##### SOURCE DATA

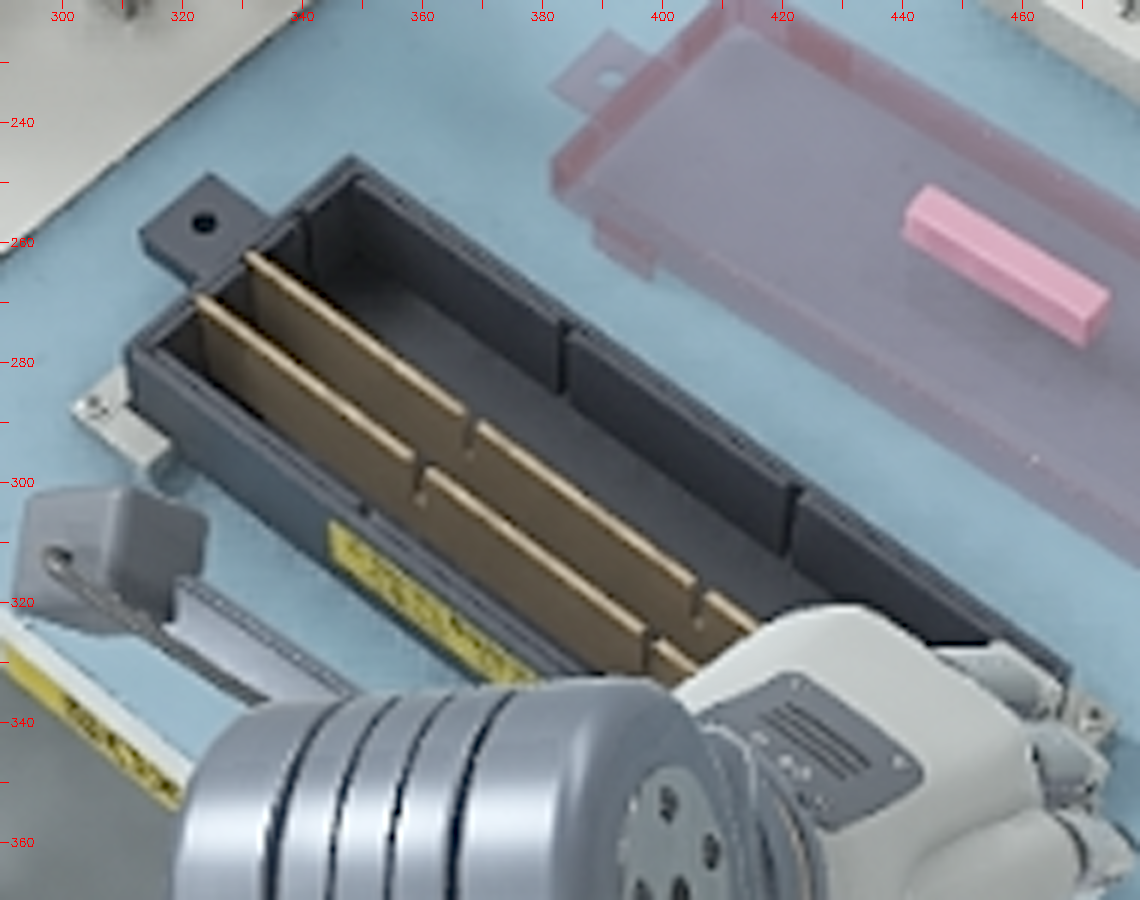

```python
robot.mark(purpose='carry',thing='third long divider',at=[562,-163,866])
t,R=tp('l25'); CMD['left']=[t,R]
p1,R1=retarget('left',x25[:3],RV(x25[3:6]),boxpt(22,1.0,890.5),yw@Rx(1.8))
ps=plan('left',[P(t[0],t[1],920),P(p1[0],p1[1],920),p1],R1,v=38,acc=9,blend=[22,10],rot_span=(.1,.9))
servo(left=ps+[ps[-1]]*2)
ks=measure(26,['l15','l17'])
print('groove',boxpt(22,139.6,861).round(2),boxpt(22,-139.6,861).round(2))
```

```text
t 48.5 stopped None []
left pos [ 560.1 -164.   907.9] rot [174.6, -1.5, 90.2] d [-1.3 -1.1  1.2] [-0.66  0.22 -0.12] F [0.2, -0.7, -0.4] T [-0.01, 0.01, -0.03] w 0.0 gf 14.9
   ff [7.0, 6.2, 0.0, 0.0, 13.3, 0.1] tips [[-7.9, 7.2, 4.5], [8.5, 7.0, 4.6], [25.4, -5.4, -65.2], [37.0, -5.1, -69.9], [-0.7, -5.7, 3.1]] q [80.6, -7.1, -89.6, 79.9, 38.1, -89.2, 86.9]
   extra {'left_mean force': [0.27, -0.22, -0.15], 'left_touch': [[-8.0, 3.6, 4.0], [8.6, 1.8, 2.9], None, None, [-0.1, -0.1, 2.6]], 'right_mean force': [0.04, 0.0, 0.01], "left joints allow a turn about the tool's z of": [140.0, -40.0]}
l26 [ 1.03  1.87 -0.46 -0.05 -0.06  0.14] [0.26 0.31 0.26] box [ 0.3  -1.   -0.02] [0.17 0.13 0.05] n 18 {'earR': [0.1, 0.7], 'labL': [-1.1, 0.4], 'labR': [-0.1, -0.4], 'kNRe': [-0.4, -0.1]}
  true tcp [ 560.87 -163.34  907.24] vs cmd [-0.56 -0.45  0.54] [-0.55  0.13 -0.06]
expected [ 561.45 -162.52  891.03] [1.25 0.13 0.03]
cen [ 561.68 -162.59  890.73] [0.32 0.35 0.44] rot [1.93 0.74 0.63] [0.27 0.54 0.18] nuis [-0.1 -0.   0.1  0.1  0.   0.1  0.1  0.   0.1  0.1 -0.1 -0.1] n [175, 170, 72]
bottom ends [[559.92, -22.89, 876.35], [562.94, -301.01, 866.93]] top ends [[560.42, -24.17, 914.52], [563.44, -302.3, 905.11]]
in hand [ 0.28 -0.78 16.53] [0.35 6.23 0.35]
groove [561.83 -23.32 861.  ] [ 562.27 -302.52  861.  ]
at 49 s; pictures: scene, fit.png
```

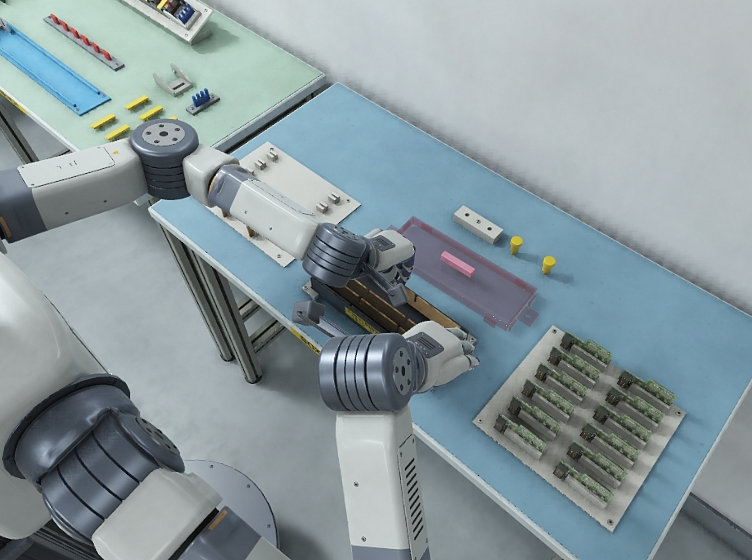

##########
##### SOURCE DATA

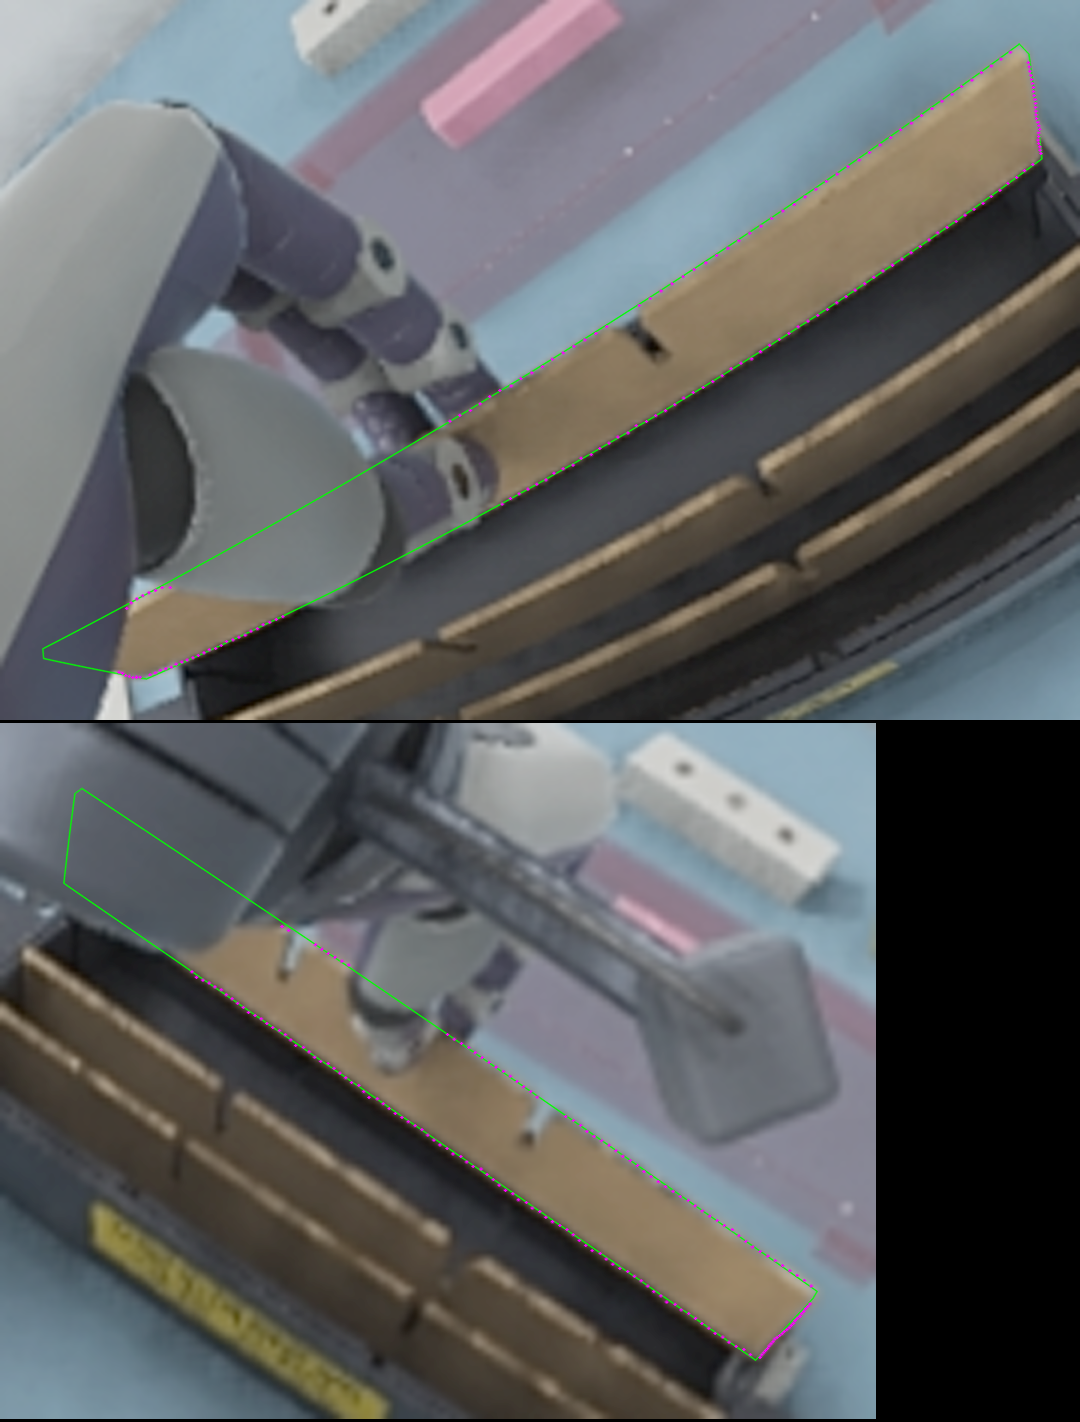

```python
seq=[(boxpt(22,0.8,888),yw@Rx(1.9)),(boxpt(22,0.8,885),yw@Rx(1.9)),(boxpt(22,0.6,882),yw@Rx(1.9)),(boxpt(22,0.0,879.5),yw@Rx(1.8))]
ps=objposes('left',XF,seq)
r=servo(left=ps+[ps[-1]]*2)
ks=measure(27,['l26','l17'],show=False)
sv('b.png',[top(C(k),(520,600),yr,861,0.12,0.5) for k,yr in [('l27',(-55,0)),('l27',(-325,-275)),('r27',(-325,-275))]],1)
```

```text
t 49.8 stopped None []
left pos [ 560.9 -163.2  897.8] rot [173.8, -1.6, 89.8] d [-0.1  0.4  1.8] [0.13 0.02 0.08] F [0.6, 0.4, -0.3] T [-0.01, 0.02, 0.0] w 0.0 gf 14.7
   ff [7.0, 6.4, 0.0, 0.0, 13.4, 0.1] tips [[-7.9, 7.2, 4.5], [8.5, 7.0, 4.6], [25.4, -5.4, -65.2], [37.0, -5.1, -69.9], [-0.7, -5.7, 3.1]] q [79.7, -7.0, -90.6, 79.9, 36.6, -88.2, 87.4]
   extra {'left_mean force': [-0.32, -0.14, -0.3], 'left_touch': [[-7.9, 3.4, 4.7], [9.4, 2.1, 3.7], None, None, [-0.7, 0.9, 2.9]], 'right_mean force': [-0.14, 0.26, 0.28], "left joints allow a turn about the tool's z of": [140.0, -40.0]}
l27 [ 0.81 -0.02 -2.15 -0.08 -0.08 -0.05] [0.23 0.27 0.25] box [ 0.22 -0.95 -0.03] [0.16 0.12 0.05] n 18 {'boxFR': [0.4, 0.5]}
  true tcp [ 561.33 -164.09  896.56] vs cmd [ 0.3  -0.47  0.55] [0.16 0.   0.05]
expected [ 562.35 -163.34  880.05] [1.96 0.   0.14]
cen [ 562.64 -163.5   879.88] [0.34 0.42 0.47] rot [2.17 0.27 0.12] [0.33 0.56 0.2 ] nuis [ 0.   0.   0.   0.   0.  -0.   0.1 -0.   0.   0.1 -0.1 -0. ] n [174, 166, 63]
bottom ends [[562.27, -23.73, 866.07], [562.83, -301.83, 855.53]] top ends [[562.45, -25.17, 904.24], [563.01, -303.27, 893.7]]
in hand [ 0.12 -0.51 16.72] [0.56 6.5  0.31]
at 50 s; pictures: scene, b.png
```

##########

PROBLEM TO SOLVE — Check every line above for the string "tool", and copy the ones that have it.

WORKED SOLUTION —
   extra {'left_mean force': [0.27, -0.22, -0.15], 'left_touch': [[-8.0, 3.6, 4.0], [8.6, 1.8, 2.9], None, None, [-0.1, -0.1, 2.6]], 'right_mean force': [0.04, 0.0, 0.01], "left joints allow a turn about the tool's z of": [140.0, -40.0]}
   extra {'left_mean force': [-0.32, -0.14, -0.3], 'left_touch': [[-7.9, 3.4, 4.7], [9.4, 2.1, 3.7], None, None, [-0.7, 0.9, 2.9]], 'right_mean force': [-0.14, 0.26, 0.28], "left joints allow a turn about the tool's z of": [140.0, -40.0]}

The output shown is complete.